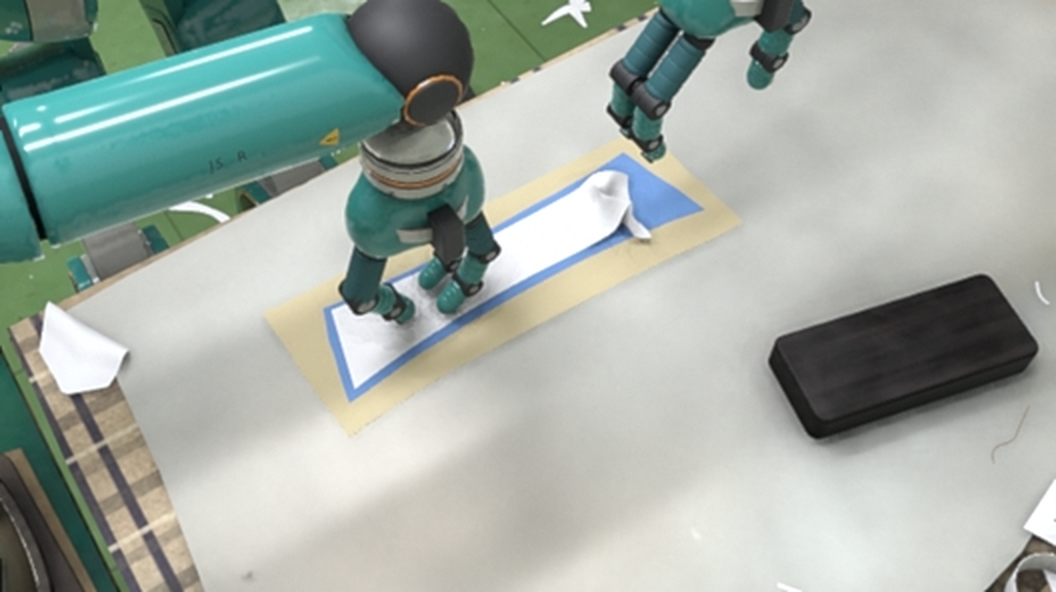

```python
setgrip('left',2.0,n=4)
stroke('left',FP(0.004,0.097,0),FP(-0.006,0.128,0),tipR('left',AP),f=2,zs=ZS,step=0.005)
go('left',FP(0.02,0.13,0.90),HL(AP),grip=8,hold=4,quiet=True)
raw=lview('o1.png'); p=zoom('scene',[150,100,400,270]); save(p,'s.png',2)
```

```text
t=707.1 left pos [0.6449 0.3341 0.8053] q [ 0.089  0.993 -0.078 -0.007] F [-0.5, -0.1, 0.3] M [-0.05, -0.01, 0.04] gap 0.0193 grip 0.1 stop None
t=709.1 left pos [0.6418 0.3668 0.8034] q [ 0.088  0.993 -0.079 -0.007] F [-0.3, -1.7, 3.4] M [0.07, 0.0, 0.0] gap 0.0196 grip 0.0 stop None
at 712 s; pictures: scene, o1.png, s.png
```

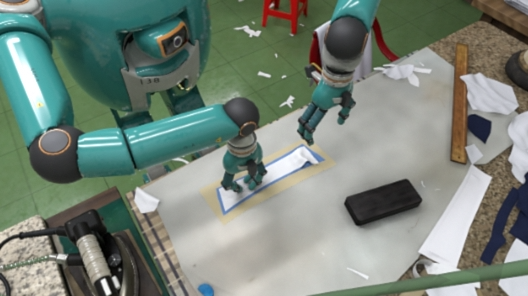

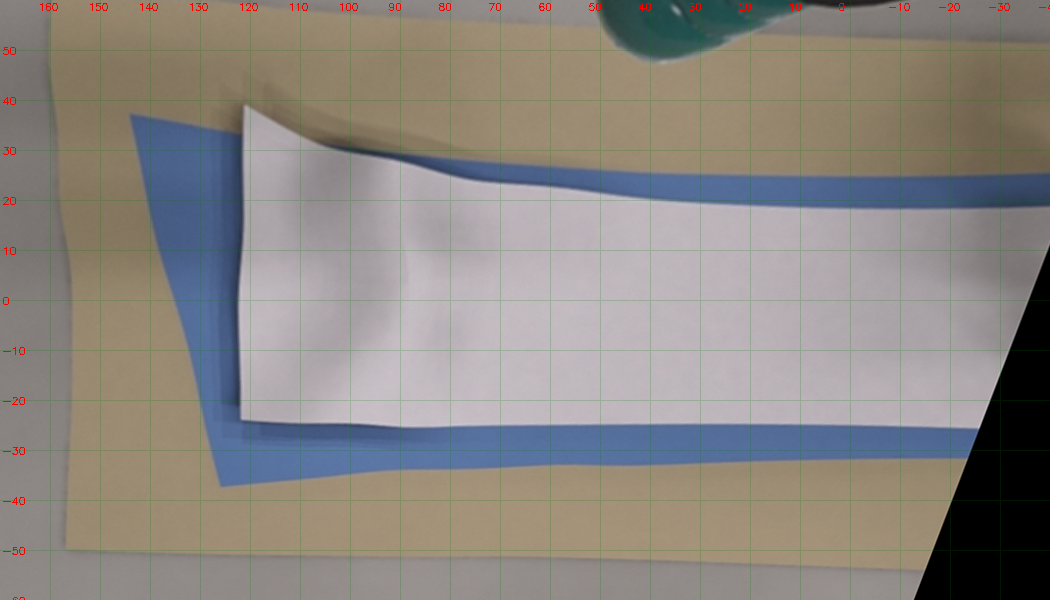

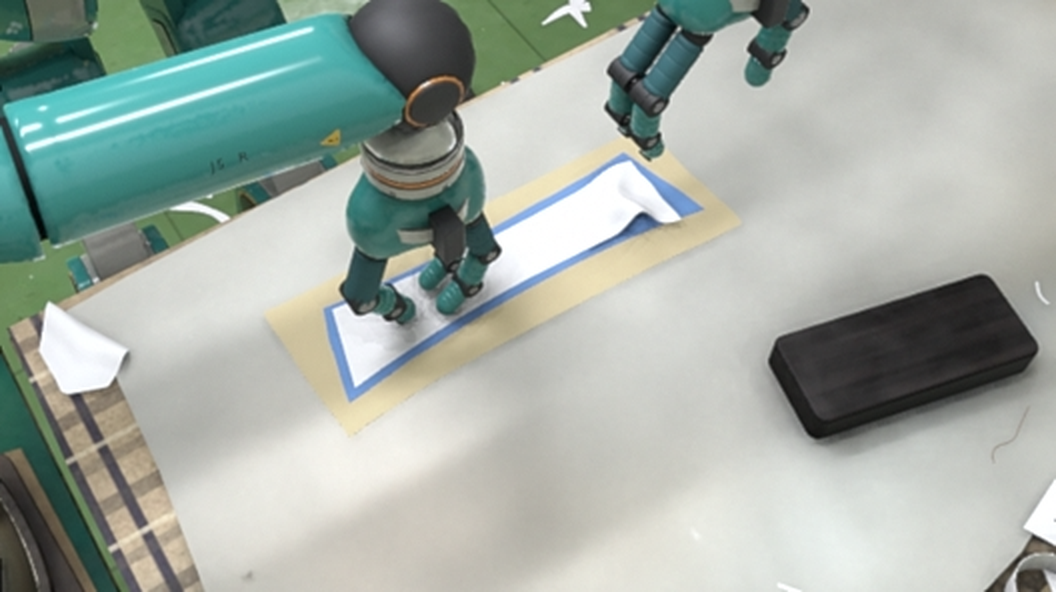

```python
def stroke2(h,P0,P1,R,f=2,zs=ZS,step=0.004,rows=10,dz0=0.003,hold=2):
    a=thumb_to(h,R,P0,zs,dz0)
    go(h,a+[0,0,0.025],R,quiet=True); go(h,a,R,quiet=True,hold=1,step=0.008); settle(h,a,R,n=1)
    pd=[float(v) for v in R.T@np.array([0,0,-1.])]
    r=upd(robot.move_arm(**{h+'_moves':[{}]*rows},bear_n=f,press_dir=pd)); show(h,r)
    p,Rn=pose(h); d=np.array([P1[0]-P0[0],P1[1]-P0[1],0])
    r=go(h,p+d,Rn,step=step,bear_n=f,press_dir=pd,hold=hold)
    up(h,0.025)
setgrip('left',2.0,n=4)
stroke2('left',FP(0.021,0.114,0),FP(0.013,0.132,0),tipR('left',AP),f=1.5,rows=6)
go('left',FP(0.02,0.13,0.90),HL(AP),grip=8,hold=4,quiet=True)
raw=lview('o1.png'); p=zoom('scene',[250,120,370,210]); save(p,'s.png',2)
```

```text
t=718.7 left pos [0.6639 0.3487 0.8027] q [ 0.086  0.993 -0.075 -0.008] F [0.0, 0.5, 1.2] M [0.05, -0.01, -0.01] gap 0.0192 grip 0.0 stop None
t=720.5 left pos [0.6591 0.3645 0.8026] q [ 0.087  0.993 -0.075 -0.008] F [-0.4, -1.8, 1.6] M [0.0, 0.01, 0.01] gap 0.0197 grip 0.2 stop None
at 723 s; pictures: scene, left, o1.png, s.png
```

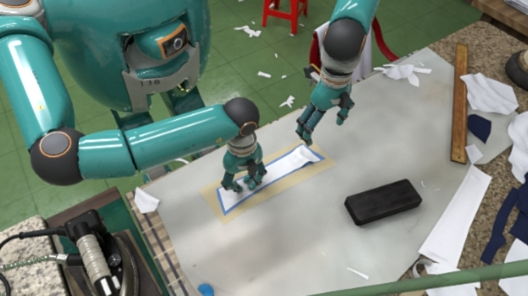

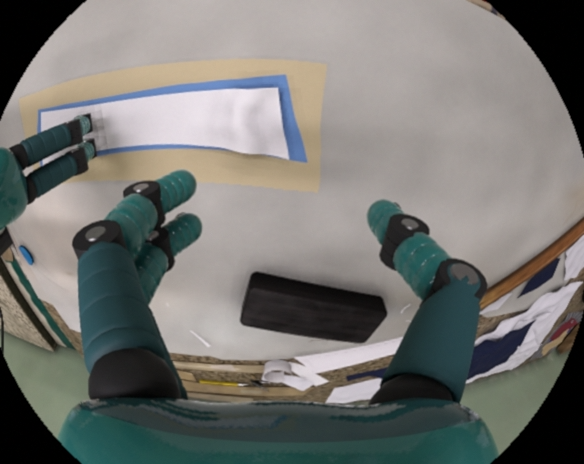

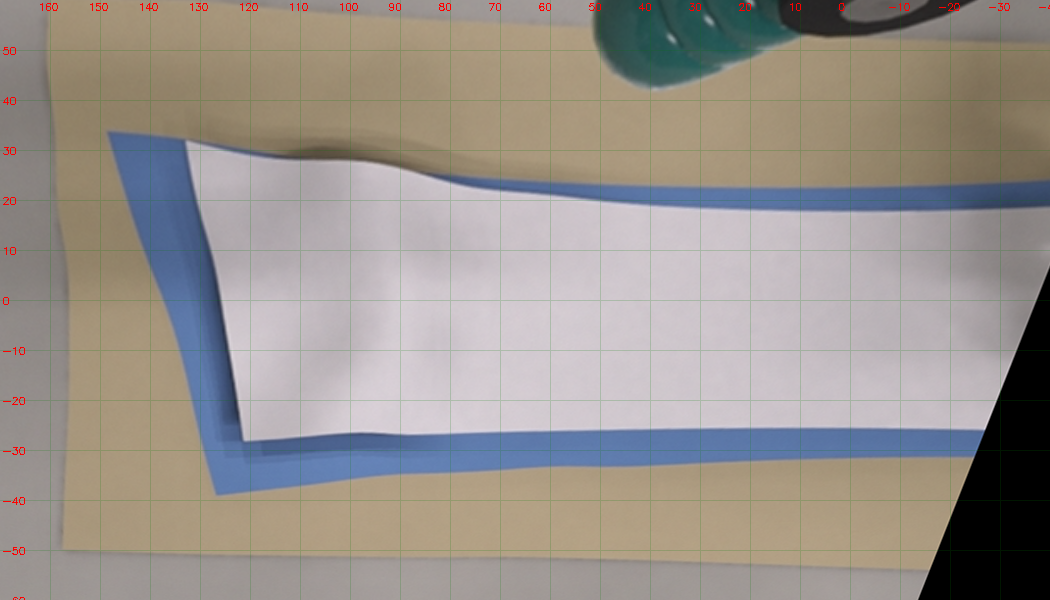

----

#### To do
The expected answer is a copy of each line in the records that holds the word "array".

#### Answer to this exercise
    pd=[float(v) for v in R.T@np.array([0,0,-1.])]
    p,Rn=pose(h); d=np.array([P1[0]-P0[0],P1[1]-P0[1],0])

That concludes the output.